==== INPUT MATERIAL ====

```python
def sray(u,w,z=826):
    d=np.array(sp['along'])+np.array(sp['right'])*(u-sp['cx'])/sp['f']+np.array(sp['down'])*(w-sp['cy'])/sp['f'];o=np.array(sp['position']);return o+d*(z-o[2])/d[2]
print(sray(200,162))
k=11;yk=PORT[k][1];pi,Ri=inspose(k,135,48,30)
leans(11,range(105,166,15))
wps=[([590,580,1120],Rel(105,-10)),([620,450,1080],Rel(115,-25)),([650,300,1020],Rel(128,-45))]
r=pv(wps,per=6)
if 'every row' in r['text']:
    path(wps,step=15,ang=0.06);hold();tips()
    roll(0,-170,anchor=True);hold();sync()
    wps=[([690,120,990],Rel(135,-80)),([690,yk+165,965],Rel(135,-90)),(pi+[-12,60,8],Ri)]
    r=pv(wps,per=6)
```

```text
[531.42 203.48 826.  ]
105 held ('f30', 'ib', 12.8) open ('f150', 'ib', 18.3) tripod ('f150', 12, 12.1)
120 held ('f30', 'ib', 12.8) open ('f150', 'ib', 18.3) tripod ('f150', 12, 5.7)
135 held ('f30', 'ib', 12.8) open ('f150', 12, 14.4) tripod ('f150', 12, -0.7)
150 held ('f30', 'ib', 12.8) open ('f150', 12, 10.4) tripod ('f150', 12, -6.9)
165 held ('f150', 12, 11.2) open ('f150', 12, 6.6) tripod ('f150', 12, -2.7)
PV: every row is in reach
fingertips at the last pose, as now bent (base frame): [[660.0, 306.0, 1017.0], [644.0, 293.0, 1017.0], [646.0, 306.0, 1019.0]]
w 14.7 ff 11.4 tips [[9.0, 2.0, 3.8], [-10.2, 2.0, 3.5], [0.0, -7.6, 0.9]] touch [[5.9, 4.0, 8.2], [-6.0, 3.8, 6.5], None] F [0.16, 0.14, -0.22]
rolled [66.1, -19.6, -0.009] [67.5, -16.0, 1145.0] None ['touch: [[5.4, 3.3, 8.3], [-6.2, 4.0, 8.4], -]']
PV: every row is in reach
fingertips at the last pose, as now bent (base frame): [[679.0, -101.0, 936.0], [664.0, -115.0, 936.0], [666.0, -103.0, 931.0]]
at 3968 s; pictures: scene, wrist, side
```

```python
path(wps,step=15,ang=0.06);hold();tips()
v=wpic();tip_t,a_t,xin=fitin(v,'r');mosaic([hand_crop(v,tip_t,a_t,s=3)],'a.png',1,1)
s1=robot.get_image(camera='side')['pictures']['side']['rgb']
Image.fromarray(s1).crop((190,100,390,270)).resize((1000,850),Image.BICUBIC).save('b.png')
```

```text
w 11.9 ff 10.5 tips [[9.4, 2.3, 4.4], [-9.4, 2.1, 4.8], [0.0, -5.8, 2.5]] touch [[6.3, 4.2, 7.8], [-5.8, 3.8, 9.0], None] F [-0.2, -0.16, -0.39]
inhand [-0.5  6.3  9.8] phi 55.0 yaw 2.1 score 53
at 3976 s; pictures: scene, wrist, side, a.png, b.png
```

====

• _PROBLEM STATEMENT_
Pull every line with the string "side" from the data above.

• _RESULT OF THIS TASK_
at 3968 s; pictures: scene, wrist, side
s1=robot.get_image(camera='side')['pictures']['side']['rgb']
at 3976 s; pictures: scene, wrist, side, a.png, b.png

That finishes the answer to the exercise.